Peter worked for Fury. He knows that monster as well as any man. And he’d trust Peter, wouldn’t he? Perhaps, Peter admits. James orders him to work for Banner and him as faithfully as he worked for Fury and the queen. To learn he’d died a traitor’s death would break his Aunt’s and Uncle’s hearts. Peter agrees. Banner will pick the fastest ship and the men he wants. They’re going to the New World.
Also on the way to the New World are the former Grand Inquisitor and his entourage of Wanda, Petros and the Toad whom he didn’t kill. Dressed in red and purple, Enrique tells Wanda that his title can now be forgotten. The inquisition was a tool. Now they are a Brotherhood. The Brotherhood of those who will inherit the Earth. Is she looking forward to meeting the rest of the Brotherhood?
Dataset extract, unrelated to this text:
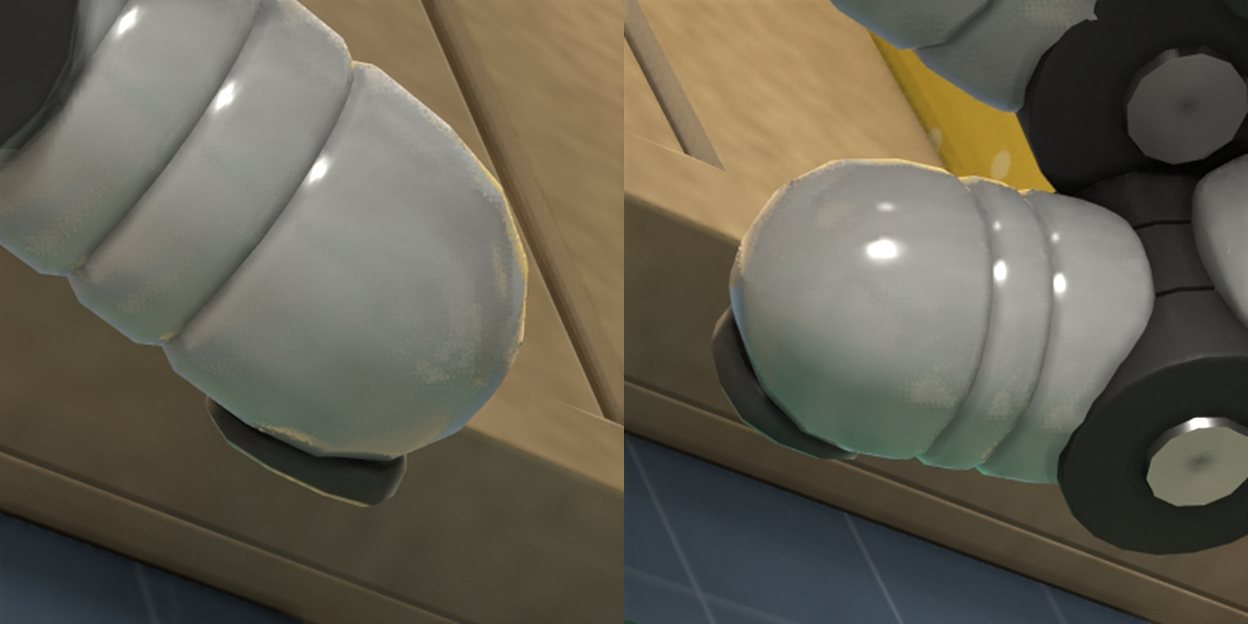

Wanda stutters that the sailors are complaining about the winds and the currents. They are being carried south and west by them and cannot break away. Then, they shall go where the winds will carry them. Their brothers and sisters will wait for them.
On the Virginia Maiden, Virginia Dare asks Clea how long before they get there. They’ve been travelling westwards faster than she’d believe, comes the reply. If the winds and currents stay their friend, they will have her home in two weeks or less.
She wishes she had better new to give to her father. Will King James be very angry at them for going home? She thinks James has other things to be angry about, Clea remarks.
Could Virginia find the rift in space and time she touched once again? Something came through it about fifteen years ago. Stephen called it the Forerunner. Something that made everything else happen. It even made things happen a long time ago. Something that has to be sent away from there. Stephen suspected it was Virginia. But he was wrong. She isn’t the timetraveller. Is she, Rojhaz? Clea asks pointedly.
Rojhaz’ stoic face breaks into a smile as he replies in perfect English: Well, if you put it like that, Ms. Strange, I guess she’s not.